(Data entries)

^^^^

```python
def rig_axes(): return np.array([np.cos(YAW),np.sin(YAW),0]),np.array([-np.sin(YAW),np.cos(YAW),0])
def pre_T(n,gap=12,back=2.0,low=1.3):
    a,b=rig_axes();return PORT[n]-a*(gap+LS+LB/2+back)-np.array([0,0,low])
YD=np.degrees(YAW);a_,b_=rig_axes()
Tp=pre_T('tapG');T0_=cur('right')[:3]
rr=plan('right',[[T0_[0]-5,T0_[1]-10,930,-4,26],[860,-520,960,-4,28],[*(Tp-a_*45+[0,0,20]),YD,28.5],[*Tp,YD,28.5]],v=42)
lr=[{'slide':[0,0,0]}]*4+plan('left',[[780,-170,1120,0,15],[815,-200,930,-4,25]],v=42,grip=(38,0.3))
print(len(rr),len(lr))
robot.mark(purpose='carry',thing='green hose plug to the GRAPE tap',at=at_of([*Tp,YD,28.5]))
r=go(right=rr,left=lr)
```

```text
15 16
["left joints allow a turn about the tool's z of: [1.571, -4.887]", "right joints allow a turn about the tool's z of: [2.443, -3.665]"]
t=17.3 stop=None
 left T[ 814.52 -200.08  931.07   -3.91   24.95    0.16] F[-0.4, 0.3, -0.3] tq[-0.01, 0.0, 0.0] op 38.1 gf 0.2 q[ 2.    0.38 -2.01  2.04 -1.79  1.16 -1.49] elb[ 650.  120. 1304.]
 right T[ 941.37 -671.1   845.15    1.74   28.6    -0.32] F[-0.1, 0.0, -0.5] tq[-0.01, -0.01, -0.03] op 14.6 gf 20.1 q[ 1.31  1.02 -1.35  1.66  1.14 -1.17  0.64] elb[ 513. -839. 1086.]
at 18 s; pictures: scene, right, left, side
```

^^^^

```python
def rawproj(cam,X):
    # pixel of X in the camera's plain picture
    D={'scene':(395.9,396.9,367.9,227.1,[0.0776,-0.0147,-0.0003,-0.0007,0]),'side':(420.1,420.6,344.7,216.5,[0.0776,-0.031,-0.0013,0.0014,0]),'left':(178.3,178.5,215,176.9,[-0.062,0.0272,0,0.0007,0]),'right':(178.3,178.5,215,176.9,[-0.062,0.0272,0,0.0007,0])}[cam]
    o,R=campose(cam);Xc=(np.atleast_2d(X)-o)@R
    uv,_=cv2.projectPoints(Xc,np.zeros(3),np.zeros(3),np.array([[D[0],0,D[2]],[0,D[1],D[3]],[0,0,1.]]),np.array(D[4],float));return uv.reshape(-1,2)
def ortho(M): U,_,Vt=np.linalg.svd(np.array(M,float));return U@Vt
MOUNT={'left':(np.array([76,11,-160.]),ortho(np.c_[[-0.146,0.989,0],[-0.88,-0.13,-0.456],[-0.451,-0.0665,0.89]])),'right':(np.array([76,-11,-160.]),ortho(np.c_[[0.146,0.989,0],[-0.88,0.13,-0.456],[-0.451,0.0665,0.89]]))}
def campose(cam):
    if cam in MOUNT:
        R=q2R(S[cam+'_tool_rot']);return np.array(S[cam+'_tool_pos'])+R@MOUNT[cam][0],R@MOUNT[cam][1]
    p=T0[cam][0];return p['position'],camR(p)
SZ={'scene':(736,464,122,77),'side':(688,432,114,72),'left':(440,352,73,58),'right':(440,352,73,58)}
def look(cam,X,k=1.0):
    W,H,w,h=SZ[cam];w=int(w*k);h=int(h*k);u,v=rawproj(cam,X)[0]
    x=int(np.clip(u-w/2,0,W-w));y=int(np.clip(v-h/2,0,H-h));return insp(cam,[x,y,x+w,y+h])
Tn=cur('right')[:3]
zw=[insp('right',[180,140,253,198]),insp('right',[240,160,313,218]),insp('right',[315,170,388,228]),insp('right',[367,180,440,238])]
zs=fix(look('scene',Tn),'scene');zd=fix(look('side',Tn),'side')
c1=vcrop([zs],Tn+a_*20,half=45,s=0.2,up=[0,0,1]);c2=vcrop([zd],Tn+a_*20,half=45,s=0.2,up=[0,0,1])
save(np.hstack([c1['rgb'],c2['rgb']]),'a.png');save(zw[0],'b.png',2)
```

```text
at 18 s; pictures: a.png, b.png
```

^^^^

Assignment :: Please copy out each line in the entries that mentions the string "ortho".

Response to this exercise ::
def ortho(M): U,_,Vt=np.linalg.svd(np.array(M,float));return U@Vt
MOUNT={'left':(np.array([76,11,-160.]),ortho(np.c_[[-0.146,0.989,0],[-0.88,-0.13,-0.456],[-0.451,-0.0665,0.89]])),'right':(np.array([76,-11,-160.]),ortho(np.c_[[0.146,0.989,0],[-0.88,0.13,-0.456],[-0.451,0.0665,0.89]]))}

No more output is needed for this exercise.